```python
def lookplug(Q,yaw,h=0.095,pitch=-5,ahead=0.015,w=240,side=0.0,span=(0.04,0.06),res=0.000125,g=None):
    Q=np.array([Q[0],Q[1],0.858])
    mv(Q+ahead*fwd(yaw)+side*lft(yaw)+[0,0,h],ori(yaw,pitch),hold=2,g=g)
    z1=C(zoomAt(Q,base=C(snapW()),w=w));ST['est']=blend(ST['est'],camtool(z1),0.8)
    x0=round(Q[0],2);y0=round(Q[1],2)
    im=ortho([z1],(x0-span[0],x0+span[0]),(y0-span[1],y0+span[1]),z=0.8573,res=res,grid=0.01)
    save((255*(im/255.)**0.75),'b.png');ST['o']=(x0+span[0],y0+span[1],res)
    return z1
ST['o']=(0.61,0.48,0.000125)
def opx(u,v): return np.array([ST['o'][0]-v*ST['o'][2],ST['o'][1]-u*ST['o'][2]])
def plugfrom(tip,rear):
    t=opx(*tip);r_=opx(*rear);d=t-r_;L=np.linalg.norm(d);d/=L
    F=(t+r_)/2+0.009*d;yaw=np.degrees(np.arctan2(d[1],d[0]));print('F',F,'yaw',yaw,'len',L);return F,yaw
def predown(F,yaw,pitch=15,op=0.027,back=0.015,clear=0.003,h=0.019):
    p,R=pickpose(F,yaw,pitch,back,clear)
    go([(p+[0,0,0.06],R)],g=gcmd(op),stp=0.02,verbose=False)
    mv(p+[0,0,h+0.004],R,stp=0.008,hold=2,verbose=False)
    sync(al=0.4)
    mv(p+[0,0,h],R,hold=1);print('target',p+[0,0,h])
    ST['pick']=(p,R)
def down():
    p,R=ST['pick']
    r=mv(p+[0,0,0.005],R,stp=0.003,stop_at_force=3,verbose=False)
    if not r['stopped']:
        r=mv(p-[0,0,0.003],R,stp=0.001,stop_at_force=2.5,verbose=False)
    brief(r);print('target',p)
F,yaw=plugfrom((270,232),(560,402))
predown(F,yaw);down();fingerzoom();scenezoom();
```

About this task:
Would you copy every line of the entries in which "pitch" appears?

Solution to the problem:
def lookplug(Q,yaw,h=0.095,pitch=-5,ahead=0.015,w=240,side=0.0,span=(0.04,0.06),res=0.000125,g=None):
    mv(Q+ahead*fwd(yaw)+side*lft(yaw)+[0,0,h],ori(yaw,pitch),hold=2,g=g)
def predown(F,yaw,pitch=15,op=0.027,back=0.015,clear=0.003,h=0.019):
    p,R=pickpose(F,yaw,pitch,back,clear)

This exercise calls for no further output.